Случай. Не сбейся в ту великую грозу с пути кучер, не заплутай он, не соверши дугу в шесть верст и не упрись в постоялый двор... Нет, как вы себе хотите, а я и думать о том не желаю!
О, если б знали вы, с каким сердечным трепетом стучал я наутро в дверь соседнего нумера, когда вызнал у хозяйки фамилию и ранг постояльца, не позволившего поспать и минуты кашлем своим.

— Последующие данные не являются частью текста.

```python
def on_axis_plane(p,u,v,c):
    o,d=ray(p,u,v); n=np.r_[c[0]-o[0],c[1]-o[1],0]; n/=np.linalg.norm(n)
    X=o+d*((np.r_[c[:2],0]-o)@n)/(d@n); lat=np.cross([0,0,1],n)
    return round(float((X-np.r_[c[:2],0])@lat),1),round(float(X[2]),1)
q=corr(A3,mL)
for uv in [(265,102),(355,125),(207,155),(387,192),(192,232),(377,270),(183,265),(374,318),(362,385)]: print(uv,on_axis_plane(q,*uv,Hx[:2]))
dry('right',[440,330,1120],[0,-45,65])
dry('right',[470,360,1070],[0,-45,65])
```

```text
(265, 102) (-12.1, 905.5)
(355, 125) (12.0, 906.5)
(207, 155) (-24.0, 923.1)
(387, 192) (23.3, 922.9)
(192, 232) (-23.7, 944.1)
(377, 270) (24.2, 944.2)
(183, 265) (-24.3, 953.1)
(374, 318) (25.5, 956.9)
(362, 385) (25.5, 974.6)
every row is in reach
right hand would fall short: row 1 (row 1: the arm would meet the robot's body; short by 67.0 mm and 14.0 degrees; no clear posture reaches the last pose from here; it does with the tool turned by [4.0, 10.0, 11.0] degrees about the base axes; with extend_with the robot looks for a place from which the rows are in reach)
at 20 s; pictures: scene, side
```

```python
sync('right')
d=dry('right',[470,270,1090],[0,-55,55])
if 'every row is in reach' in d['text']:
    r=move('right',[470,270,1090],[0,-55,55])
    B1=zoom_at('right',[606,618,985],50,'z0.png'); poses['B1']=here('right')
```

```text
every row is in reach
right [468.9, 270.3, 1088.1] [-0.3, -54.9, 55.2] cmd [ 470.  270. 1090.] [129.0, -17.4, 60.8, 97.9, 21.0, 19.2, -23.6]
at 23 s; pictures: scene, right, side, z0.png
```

"Он? Не он?.. Мимо стольких-то лет!"
Боже мой, Боже мой!.. Как несправедливо существование человека на этом свете. Вот, кажется, позавчера только шагал он в полный рост, и обладал многим: и упругие ляжки с утра, и розовые щеки в июле, и отзывалась в нём на всё всякая жилка, и ждалось от жизни лазурного, и выплёскивалось через край из души; и был день - для него одного, и ночь была - только его, и мир стелился пред ним, и волен он был ступать по постланному куда угодно, и ступал, не шибко оглядываясь... потом задумался, задумался, заспотыкался, спала розовощёкость, одрябли мышцы, опросталась душа, попутался день с ночью, мир съежился до десяти квадратных аршин... Всё.
"Батюшка Степан Степаныч, признаёшь ли?"
"Не пытайте его, барин. Он уж никого не узнаёт. Подержите за руку и ладно".
Не скажу, чтобы встретил я Павла Ивановича таким, но то не был уже прежний Чичиков. И, хоть, пока беседовали мы, то и дело оговаривался он сквозь кровяной кашель, что через недельку-другую оправится и станет молодцом, и съедет из проклятой этой дыры доканчивать новый прожект (о коем, смею вас уверить, стоило бы порассказать отдельной повестью), но виделось мне ясно: уж не воспрянуть ему, не покинуть сирого чертога; тут завершит он земной путь, и оплаканный верными Селифаном и Петрушкою успокоится в здешней неприметной земле.
Да, судари мои... Нерадостно. Простите мне. Верно, от слов моих и вас печаль подхватила под руку и повлекла в минувшее. И засматриваетесь вы вдаль, которая чудится вам близкой, и бродите там памятью, и отыскиваете в ней... впрочем, это ваши сокровища, ваши тайны.